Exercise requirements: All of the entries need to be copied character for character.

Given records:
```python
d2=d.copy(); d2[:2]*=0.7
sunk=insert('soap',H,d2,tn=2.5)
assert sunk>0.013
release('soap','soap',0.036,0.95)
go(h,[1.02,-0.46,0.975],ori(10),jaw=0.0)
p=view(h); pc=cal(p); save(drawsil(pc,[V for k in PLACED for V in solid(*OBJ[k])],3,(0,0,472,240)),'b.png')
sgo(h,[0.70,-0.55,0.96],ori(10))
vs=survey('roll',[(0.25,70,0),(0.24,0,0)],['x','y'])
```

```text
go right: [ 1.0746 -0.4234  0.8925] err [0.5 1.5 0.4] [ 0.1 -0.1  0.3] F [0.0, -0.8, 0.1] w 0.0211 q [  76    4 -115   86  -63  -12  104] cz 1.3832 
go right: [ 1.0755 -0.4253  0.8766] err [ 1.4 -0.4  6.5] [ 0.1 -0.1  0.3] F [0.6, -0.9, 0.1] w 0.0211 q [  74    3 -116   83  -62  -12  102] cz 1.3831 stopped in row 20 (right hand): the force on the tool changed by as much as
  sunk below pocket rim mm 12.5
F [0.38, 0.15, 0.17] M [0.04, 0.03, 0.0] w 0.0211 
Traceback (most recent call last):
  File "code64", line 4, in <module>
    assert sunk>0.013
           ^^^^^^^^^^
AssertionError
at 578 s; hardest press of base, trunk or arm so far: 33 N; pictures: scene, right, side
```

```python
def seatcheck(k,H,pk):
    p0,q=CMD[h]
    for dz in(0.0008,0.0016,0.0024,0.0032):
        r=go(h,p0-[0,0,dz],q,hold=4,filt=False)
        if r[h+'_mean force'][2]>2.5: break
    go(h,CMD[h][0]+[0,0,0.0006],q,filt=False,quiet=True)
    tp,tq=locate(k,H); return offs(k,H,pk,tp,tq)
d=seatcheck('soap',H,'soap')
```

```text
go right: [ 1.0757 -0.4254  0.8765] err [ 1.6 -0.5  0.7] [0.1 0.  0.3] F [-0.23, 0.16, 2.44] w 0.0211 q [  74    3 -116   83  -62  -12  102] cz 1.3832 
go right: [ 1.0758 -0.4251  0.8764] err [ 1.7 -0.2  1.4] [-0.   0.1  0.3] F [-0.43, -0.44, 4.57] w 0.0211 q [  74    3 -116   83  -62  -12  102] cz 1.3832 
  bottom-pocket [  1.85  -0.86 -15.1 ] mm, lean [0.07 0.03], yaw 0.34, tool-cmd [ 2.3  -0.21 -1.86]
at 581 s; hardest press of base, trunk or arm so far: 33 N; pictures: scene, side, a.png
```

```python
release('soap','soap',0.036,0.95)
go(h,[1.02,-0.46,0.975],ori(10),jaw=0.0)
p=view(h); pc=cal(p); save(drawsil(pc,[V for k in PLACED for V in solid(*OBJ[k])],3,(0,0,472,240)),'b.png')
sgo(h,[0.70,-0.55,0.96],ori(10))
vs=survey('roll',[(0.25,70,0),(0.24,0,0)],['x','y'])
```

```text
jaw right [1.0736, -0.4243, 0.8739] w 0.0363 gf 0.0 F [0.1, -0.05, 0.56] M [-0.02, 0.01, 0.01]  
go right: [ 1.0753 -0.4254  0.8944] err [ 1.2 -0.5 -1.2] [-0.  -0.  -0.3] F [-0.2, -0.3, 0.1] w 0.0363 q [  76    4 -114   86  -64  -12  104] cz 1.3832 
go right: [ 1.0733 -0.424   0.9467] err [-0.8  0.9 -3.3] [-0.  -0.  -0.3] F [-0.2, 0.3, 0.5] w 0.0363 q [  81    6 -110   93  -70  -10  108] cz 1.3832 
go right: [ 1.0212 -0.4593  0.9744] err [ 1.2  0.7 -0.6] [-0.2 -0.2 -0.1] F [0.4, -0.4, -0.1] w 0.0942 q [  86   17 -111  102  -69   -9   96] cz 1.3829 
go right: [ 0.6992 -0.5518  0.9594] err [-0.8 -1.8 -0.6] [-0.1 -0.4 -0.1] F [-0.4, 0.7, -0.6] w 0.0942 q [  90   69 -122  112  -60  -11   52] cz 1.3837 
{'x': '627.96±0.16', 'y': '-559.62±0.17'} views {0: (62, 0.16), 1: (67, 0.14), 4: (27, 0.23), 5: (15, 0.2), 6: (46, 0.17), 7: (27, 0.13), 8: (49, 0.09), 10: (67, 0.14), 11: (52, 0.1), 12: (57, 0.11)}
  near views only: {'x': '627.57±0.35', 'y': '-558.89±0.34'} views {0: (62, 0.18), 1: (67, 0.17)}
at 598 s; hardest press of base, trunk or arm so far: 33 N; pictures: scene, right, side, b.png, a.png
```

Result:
```python
d2=d.copy(); d2[:2]*=0.7
sunk=insert('soap',H,d2,tn=2.5)
assert sunk>0.013
release('soap','soap',0.036,0.95)
go(h,[1.02,-0.46,0.975],ori(10),jaw=0.0)
p=view(h); pc=cal(p); save(drawsil(pc,[V for k in PLACED for V in solid(*OBJ[k])],3,(0,0,472,240)),'b.png')
sgo(h,[0.70,-0.55,0.96],ori(10))
vs=survey('roll',[(0.25,70,0),(0.24,0,0)],['x','y'])
```

```text
go right: [ 1.0746 -0.4234  0.8925] err [0.5 1.5 0.4] [ 0.1 -0.1  0.3] F [0.0, -0.8, 0.1] w 0.0211 q [  76    4 -115   86  -63  -12  104] cz 1.3832 
go right: [ 1.0755 -0.4253  0.8766] err [ 1.4 -0.4  6.5] [ 0.1 -0.1  0.3] F [0.6, -0.9, 0.1] w 0.0211 q [  74    3 -116   83  -62  -12  102] cz 1.3831 stopped in row 20 (right hand): the force on the tool changed by as much as
  sunk below pocket rim mm 12.5
F [0.38, 0.15, 0.17] M [0.04, 0.03, 0.0] w 0.0211 
Traceback (most recent call last):
  File "code64", line 4, in <module>
    assert sunk>0.013
           ^^^^^^^^^^
AssertionError
at 578 s; hardest press of base, trunk or arm so far: 33 N; pictures: scene, right, side
```

```python
def seatcheck(k,H,pk):
    p0,q=CMD[h]
    for dz in(0.0008,0.0016,0.0024,0.0032):
        r=go(h,p0-[0,0,dz],q,hold=4,filt=False)
        if r[h+'_mean force'][2]>2.5: break
    go(h,CMD[h][0]+[0,0,0.0006],q,filt=False,quiet=True)
    tp,tq=locate(k,H); return offs(k,H,pk,tp,tq)
d=seatcheck('soap',H,'soap')
```

```text
go right: [ 1.0757 -0.4254  0.8765] err [ 1.6 -0.5  0.7] [0.1 0.  0.3] F [-0.23, 0.16, 2.44] w 0.0211 q [  74    3 -116   83  -62  -12  102] cz 1.3832 
go right: [ 1.0758 -0.4251  0.8764] err [ 1.7 -0.2  1.4] [-0.   0.1  0.3] F [-0.43, -0.44, 4.57] w 0.0211 q [  74    3 -116   83  -62  -12  102] cz 1.3832 
  bottom-pocket [  1.85  -0.86 -15.1 ] mm, lean [0.07 0.03], yaw 0.34, tool-cmd [ 2.3  -0.21 -1.86]
at 581 s; hardest press of base, trunk or arm so far: 33 N; pictures: scene, side, a.png
```

```python
release('soap','soap',0.036,0.95)
go(h,[1.02,-0.46,0.975],ori(10),jaw=0.0)
p=view(h); pc=cal(p); save(drawsil(pc,[V for k in PLACED for V in solid(*OBJ[k])],3,(0,0,472,240)),'b.png')
sgo(h,[0.70,-0.55,0.96],ori(10))
vs=survey('roll',[(0.25,70,0),(0.24,0,0)],['x','y'])
```

```text
jaw right [1.0736, -0.4243, 0.8739] w 0.0363 gf 0.0 F [0.1, -0.05, 0.56] M [-0.02, 0.01, 0.01]  
go right: [ 1.0753 -0.4254  0.8944] err [ 1.2 -0.5 -1.2] [-0.  -0.  -0.3] F [-0.2, -0.3, 0.1] w 0.0363 q [  76    4 -114   86  -64  -12  104] cz 1.3832 
go right: [ 1.0733 -0.424   0.9467] err [-0.8  0.9 -3.3] [-0.  -0.  -0.3] F [-0.2, 0.3, 0.5] w 0.0363 q [  81    6 -110   93  -70  -10  108] cz 1.3832 
go right: [ 1.0212 -0.4593  0.9744] err [ 1.2  0.7 -0.6] [-0.2 -0.2 -0.1] F [0.4, -0.4, -0.1] w 0.0942 q [  86   17 -111  102  -69   -9   96] cz 1.3829 
go right: [ 0.6992 -0.5518  0.9594] err [-0.8 -1.8 -0.6] [-0.1 -0.4 -0.1] F [-0.4, 0.7, -0.6] w 0.0942 q [  90   69 -122  112  -60  -11   52] cz 1.3837 
{'x': '627.96±0.16', 'y': '-559.62±0.17'} views {0: (62, 0.16), 1: (67, 0.14), 4: (27, 0.23), 5: (15, 0.2), 6: (46, 0.17), 7: (27, 0.13), 8: (49, 0.09), 10: (67, 0.14), 11: (52, 0.1), 12: (57, 0.11)}
  near views only: {'x': '627.57±0.35', 'y': '-558.89±0.34'} views {0: (62, 0.18), 1: (67, 0.17)}
at 598 s; hardest press of base, trunk or arm so far: 33 N; pictures: scene, right, side, b.png, a.png
```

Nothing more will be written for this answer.